ECLI:NL:GHAMS:2005:AU6840
Gerechtshof Amsterdam
- Eerste aanleg - enkelvoudig
- Rechtspraak.nl
Beroep tegen aanslagen inkomstenbelasting en premie volksverzekeringen met betrekking tot eigen-woningschuld
In deze zaak heeft het Gerechtshof Amsterdam uitspraak gedaan op het beroep van belanghebbende X tegen de uitspraken van de inspecteur van de Belastingdienst P. Het beroep is gericht tegen de aan belanghebbende opgelegde aanslagen in de inkomstenbelasting en premie volksverzekeringen voor de jaren 1999 en 2000. De inspecteur had de aanslagen opgelegd op basis van een belastbaar inkomen van ƒ 142.744 voor 1999 en ƒ 164.585 voor 2000, welke na bezwaar zijn gehandhaafd. Belanghebbende heeft in zijn beroepschrift verzocht om vernietiging van deze uitspraken en vermindering van de aanslagen tot respectievelijk ƒ 124.486 en ƒ 146.244.
Het Hof heeft vastgesteld dat de schuld op de betaalrekening van belanghebbende bestaat uit een eigen-woningschuld en een niet-eigen-woningschuld. Het Hof oordeelt dat onder bepaalde voorwaarden de gedeeltelijk afgeloste eigen-woningschuld kan herleven. De inspecteur heeft betoogd dat opnamen van de betaalrekening moeten worden verrekend met latere stortingen volgens het fifosysteem, terwijl belanghebbende stelt dat alle opnamen die toerekenbaar zijn aan de eigen woning de eigen-woningschuld verhogen. Het Hof heeft geoordeeld dat de debetstand op de betaalrekening niet in zijn geheel als eigen-woningschuld kan worden aangemerkt, omdat een aantal uitgaven niet met de eigen woning verband houdt.

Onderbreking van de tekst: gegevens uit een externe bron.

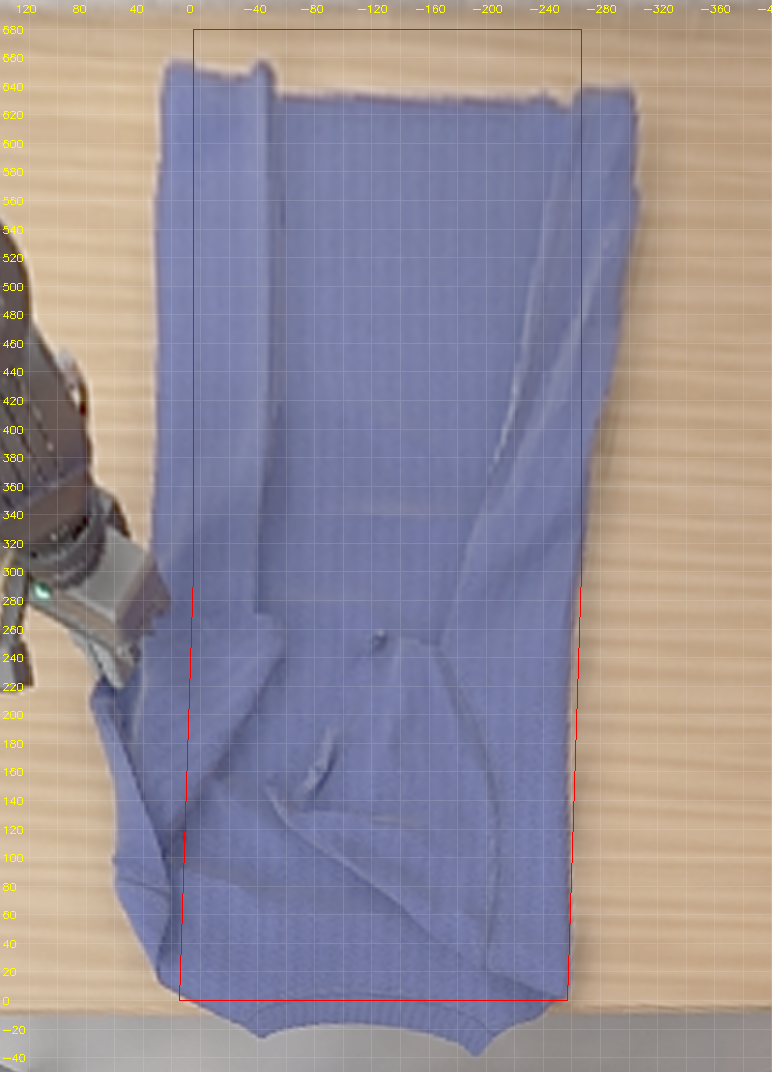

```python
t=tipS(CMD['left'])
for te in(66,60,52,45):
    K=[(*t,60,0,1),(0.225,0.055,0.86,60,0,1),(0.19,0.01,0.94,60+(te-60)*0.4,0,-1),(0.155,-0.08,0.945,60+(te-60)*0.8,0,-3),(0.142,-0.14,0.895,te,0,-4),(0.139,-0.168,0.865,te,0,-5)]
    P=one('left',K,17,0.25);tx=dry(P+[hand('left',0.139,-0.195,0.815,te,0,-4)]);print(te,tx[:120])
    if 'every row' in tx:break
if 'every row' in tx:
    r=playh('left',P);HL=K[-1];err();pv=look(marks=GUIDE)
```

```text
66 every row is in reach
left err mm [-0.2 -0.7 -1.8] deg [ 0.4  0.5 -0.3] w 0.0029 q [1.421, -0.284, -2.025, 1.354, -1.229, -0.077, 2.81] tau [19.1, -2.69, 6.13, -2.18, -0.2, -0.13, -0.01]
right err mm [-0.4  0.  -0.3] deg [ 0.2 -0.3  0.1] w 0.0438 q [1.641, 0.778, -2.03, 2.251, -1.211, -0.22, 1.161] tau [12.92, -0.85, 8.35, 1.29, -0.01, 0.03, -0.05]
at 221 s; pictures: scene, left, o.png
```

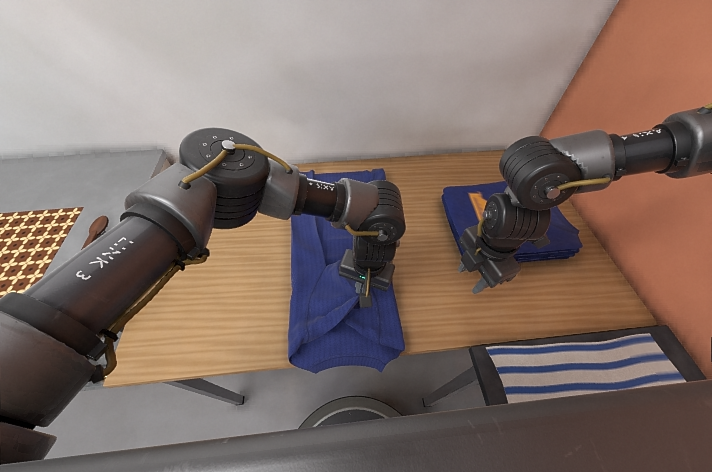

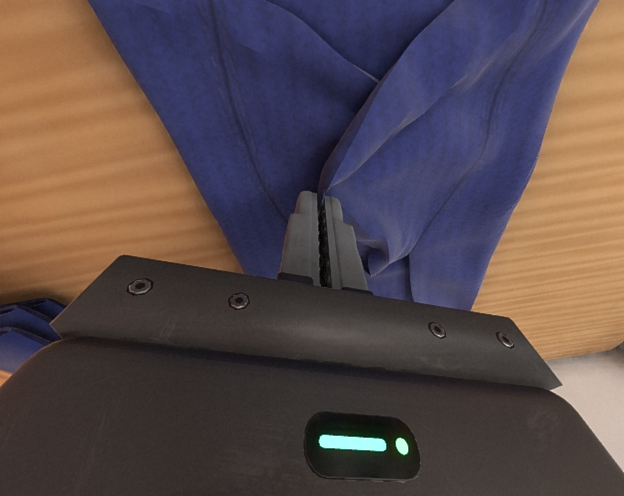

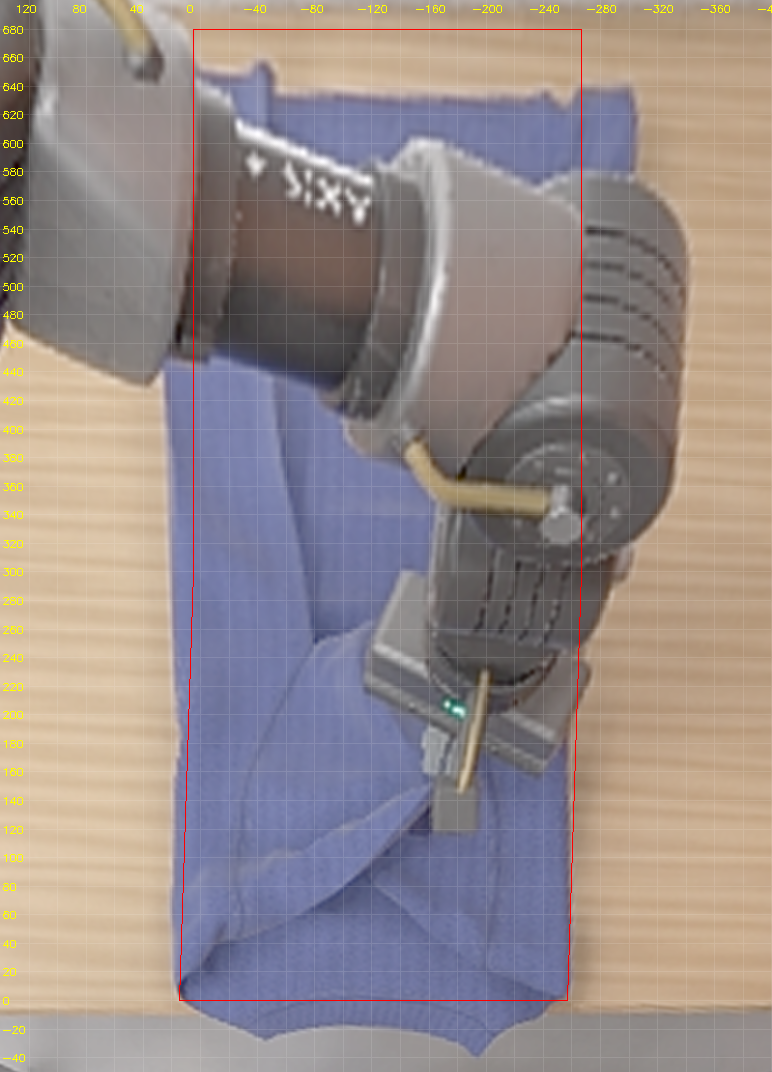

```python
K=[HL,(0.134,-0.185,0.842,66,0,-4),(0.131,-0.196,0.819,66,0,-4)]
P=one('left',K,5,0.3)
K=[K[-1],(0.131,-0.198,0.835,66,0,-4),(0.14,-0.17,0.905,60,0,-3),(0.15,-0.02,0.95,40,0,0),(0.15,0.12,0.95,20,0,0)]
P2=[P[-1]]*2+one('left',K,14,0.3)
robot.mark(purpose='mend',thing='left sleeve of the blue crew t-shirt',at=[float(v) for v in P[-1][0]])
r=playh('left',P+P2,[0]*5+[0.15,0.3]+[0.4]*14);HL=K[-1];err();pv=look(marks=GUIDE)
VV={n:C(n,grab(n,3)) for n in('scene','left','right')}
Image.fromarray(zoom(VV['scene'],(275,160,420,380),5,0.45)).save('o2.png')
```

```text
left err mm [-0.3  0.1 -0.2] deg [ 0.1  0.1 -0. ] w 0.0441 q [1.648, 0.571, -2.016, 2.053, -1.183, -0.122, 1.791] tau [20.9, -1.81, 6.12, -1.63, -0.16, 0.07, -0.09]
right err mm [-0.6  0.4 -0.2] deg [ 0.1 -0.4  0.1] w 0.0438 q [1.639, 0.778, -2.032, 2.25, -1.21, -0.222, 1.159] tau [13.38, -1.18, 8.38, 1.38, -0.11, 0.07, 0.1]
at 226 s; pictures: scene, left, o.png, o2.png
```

De uitspraak van het Hof leidt tot de conclusie dat belanghebbende recht heeft op de in zijn aangiften in aftrek gebrachte renten en kosten, met uitzondering van de renten die aan de niet-eigen-woningschuld zijn toe te rekenen. Het Hof heeft de zaak terugverwezen naar de inspecteur om opnieuw uitspraak op bezwaar te doen, waarbij rekening moet worden gehouden met de oordelen van het Hof. De inspecteur is ook veroordeeld in de proceskosten van belanghebbende tot een bedrag van € 12.